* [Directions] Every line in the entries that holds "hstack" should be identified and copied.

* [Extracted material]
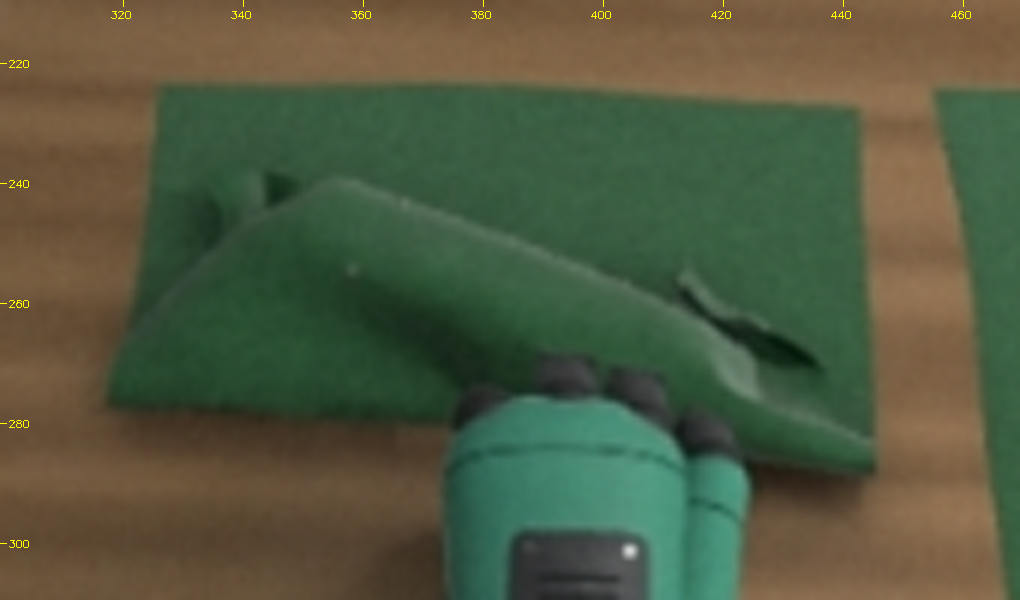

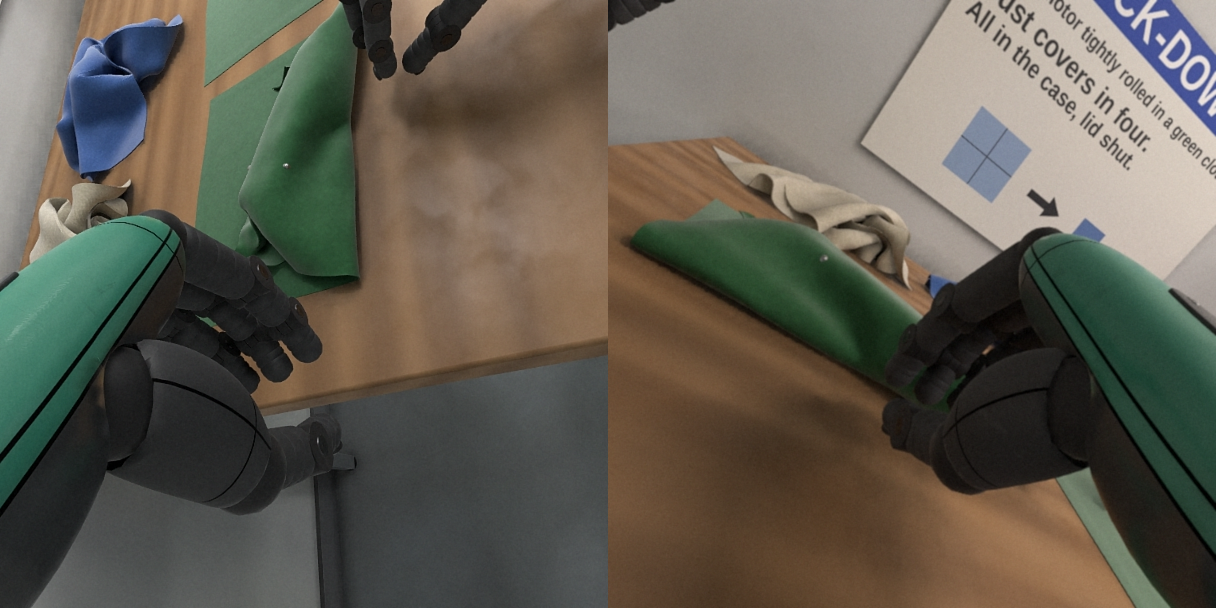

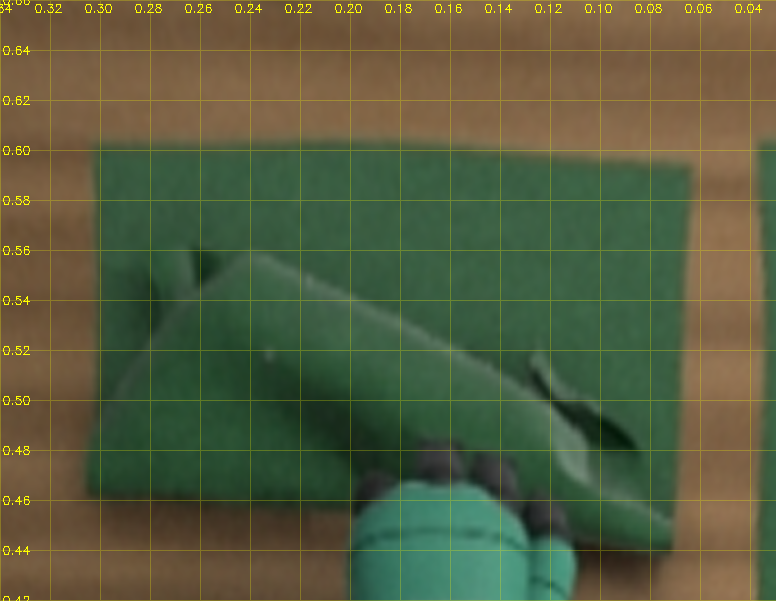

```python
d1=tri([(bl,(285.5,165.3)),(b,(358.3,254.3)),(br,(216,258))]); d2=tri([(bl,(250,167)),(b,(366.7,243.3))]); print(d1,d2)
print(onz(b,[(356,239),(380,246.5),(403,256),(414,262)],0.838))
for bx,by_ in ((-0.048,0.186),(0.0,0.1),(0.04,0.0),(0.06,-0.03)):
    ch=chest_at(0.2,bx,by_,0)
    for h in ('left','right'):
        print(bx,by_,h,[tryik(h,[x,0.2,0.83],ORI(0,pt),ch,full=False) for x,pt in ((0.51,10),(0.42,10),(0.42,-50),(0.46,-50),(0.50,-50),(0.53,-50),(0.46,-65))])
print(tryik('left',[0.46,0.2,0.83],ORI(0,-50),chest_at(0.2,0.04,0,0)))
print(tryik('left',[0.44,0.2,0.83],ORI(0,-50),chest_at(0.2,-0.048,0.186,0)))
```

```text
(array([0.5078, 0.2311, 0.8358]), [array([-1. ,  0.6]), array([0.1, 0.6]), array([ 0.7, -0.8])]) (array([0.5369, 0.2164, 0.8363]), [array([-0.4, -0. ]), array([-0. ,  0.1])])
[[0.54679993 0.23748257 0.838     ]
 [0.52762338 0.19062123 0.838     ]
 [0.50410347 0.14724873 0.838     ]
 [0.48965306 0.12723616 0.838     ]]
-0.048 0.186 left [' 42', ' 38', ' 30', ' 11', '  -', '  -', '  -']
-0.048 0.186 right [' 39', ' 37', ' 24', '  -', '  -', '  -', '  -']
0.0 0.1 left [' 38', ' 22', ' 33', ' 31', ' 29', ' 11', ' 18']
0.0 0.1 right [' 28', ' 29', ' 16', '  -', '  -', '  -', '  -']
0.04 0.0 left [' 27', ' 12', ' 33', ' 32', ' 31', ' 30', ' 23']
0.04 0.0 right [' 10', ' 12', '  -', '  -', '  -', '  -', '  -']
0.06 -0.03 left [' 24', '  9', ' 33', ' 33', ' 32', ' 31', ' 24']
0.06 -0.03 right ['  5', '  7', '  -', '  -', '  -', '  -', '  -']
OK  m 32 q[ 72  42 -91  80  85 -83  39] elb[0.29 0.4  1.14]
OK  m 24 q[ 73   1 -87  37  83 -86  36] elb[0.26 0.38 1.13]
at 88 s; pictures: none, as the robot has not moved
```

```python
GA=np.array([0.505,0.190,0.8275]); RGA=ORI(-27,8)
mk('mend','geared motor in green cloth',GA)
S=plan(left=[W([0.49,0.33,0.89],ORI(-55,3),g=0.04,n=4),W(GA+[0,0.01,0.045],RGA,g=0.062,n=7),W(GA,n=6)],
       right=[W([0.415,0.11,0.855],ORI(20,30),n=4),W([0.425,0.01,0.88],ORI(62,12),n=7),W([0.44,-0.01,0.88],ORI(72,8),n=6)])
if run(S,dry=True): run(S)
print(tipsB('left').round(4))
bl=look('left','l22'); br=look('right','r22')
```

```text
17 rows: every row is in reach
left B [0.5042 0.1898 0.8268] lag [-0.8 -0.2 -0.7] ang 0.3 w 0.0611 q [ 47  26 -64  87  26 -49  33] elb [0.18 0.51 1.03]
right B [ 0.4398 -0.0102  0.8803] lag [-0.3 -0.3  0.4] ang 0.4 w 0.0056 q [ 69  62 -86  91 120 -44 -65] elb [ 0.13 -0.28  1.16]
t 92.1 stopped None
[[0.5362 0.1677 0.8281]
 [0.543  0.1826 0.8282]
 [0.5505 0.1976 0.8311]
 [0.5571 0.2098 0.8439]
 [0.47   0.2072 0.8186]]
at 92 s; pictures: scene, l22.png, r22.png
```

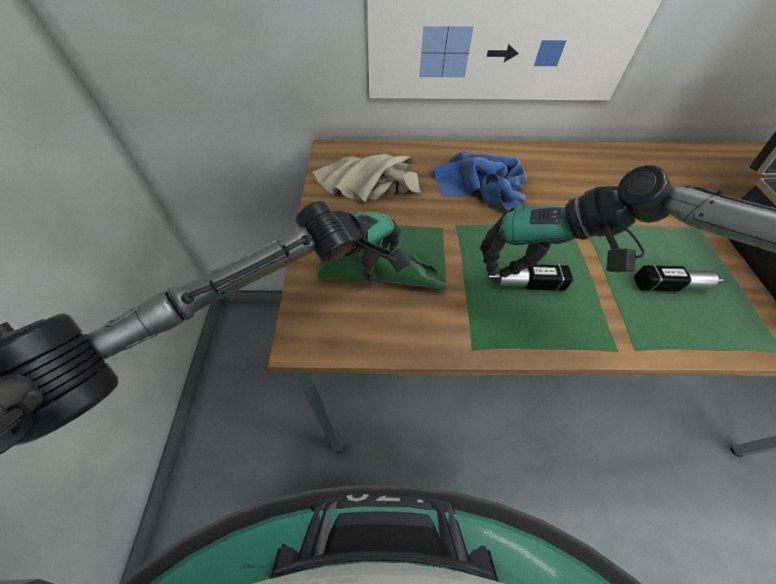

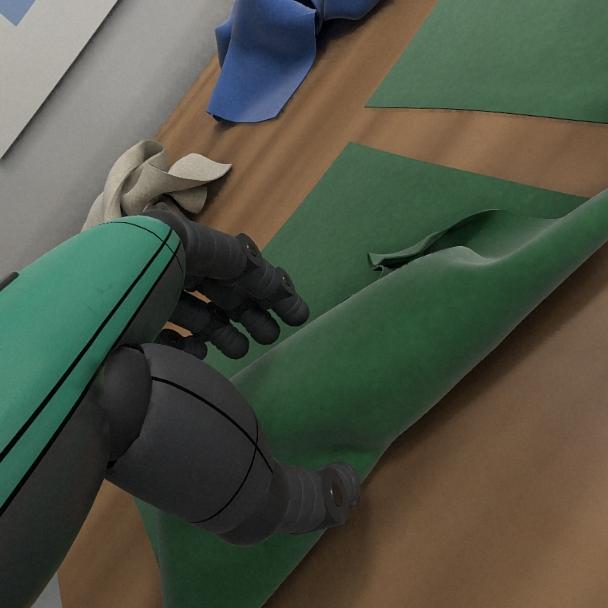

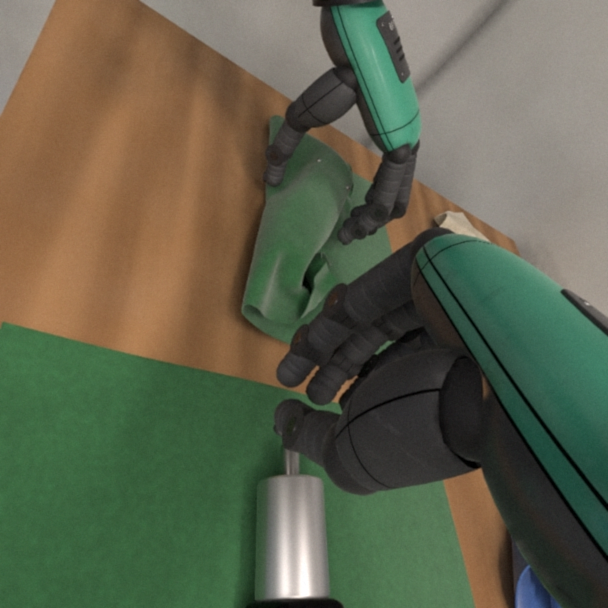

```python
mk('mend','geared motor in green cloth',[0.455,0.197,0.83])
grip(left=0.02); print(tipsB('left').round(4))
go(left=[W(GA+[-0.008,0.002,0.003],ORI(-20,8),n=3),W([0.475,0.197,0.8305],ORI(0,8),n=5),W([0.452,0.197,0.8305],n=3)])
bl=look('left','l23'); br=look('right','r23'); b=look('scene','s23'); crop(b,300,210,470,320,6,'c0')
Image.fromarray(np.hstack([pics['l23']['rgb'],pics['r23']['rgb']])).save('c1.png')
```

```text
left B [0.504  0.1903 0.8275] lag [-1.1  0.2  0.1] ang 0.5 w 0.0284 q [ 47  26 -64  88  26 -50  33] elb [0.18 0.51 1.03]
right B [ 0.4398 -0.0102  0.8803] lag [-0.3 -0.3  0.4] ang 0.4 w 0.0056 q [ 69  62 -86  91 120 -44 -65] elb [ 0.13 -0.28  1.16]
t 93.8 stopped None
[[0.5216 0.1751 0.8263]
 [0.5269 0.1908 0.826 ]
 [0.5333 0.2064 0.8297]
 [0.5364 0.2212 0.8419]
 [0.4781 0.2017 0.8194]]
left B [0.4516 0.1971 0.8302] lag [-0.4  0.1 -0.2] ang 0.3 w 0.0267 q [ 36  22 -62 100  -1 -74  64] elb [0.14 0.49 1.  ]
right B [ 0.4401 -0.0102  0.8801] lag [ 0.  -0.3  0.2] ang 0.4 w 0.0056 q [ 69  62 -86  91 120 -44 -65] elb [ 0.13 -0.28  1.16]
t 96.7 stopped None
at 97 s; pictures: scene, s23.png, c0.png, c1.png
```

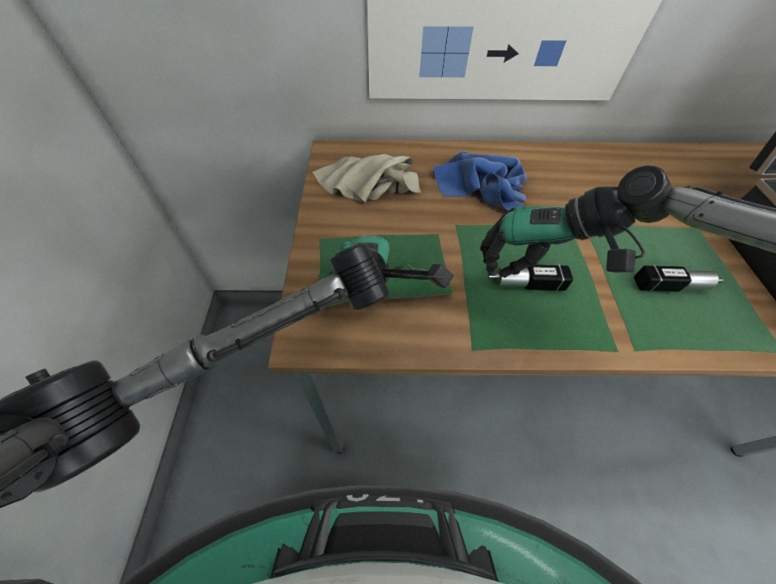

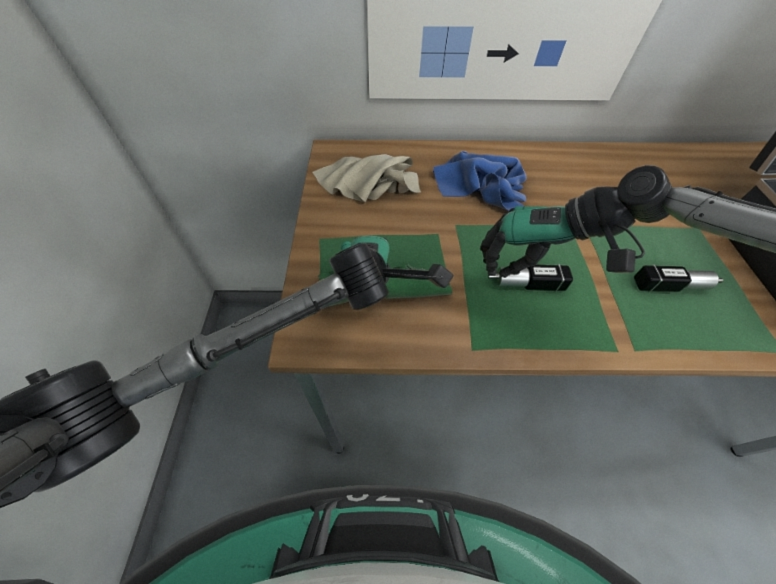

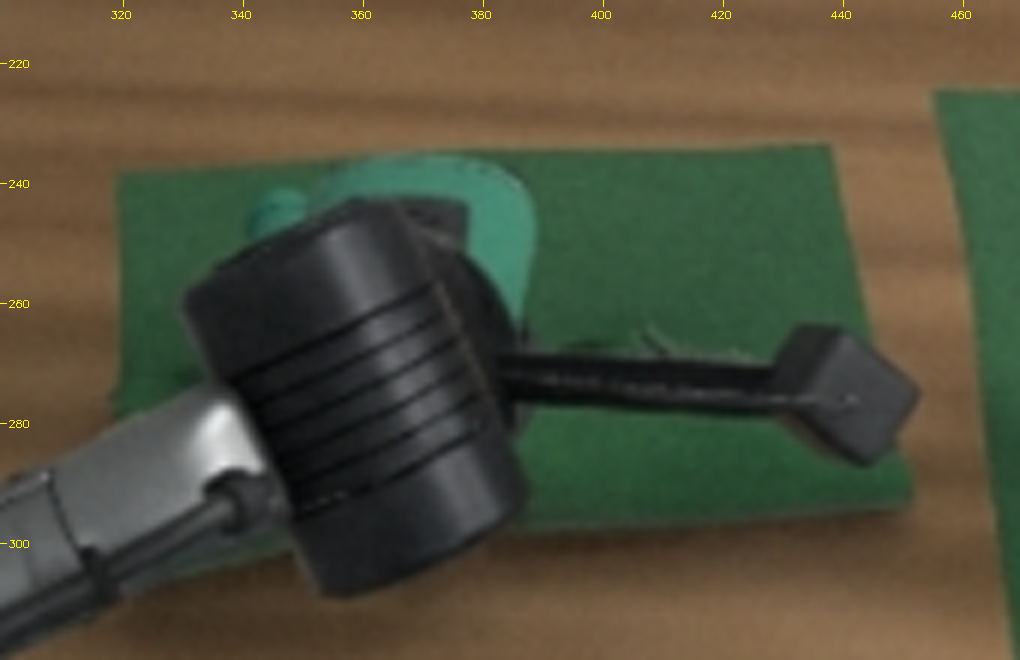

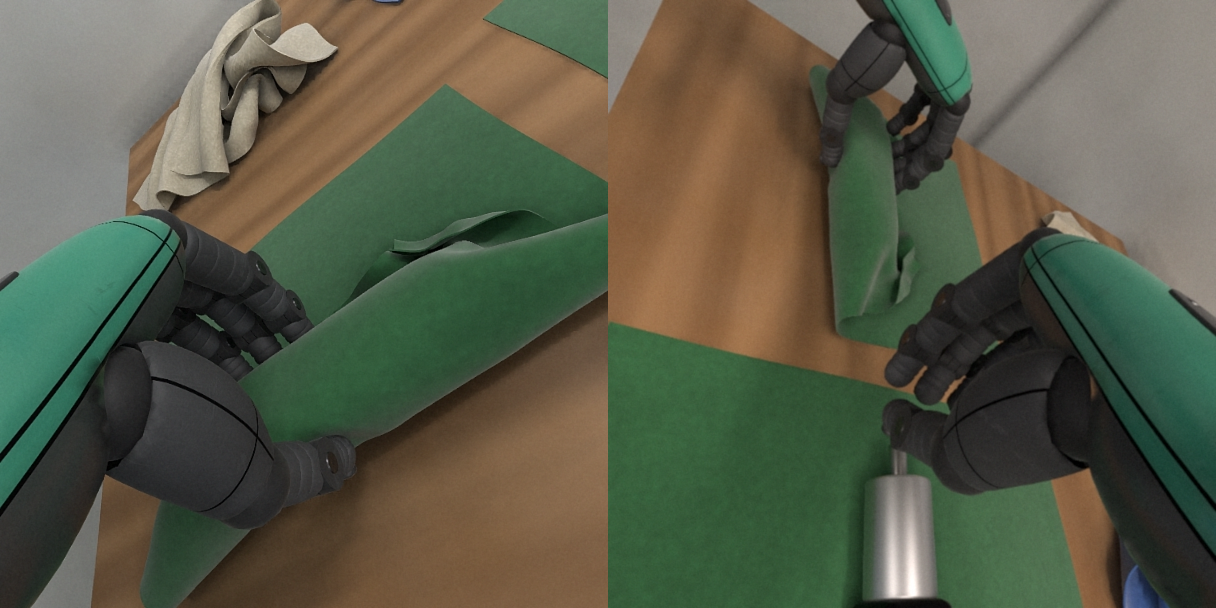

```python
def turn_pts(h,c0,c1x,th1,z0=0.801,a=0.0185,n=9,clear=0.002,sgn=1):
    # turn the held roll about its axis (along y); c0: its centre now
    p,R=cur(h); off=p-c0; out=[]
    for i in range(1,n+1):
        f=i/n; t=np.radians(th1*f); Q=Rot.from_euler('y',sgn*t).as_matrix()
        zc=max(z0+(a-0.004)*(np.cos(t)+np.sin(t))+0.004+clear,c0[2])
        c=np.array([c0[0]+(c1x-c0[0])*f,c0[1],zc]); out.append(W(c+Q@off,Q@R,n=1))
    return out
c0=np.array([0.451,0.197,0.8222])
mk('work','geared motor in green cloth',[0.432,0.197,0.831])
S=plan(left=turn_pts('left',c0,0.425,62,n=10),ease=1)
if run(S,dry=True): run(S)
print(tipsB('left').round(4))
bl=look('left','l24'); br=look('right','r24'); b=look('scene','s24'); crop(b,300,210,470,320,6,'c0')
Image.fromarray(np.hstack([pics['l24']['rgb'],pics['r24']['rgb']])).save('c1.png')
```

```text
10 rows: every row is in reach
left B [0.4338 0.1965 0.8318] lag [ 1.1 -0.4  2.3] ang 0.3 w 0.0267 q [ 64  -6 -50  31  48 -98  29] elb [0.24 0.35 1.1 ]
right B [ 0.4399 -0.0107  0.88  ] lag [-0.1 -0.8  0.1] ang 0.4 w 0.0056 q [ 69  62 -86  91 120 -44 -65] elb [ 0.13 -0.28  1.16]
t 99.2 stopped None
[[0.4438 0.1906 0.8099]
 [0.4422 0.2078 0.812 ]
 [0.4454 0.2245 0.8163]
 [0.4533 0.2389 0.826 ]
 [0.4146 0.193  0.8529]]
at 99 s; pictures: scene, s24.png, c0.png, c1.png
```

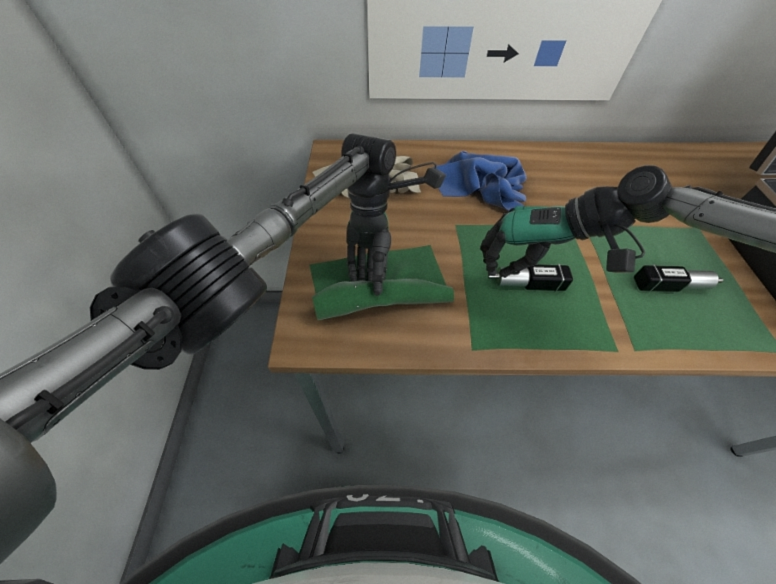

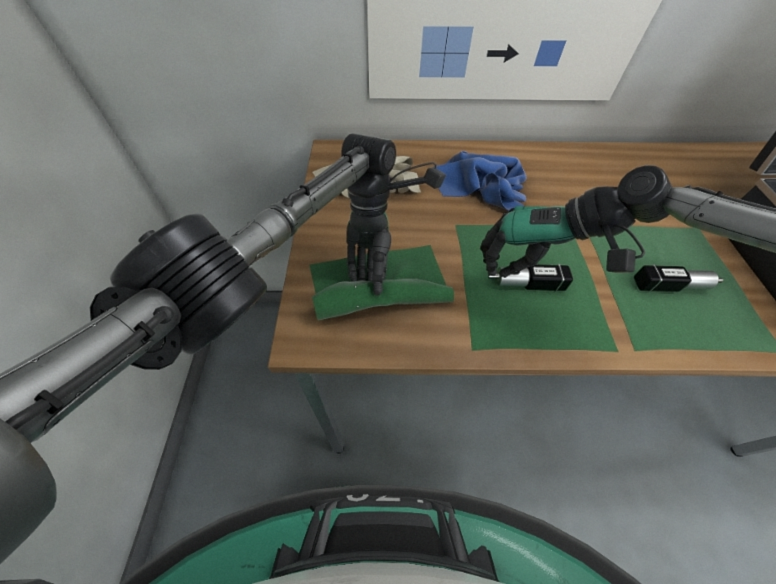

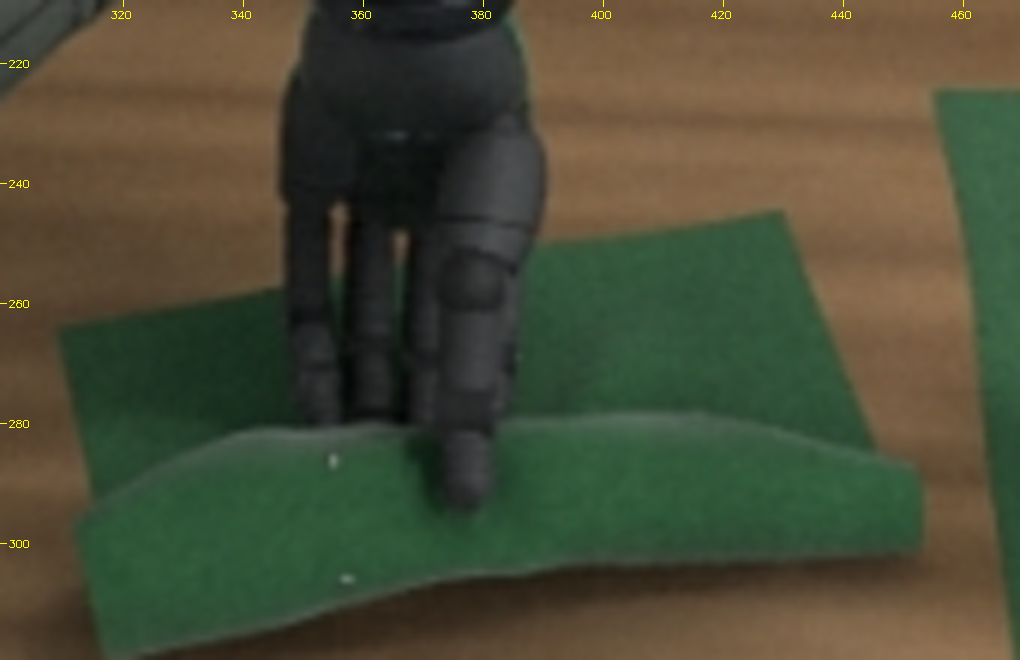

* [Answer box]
Image.fromarray(np.hstack([pics['l23']['rgb'],pics['r23']['rgb']])).save('c1.png')
Image.fromarray(np.hstack([pics['l24']['rgb'],pics['r24']['rgb']])).save('c1.png')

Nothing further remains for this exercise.